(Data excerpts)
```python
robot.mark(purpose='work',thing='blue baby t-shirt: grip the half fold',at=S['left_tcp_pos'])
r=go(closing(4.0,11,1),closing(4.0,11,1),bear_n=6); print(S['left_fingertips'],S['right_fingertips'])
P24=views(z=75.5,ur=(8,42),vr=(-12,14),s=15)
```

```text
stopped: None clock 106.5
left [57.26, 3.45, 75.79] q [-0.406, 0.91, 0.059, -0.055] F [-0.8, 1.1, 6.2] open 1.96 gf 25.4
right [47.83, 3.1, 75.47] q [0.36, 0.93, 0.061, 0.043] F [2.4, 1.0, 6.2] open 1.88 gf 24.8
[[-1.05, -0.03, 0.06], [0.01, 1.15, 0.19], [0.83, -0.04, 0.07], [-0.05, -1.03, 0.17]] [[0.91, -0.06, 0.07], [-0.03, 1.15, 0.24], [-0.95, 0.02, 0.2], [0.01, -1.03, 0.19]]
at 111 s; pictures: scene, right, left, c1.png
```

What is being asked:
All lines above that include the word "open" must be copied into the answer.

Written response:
left [57.26, 3.45, 75.79] q [-0.406, 0.91, 0.059, -0.055] F [-0.8, 1.1, 6.2] open 1.96 gf 25.4
right [47.83, 3.1, 75.47] q [0.36, 0.93, 0.061, 0.043] F [2.4, 1.0, 6.2] open 1.88 gf 24.8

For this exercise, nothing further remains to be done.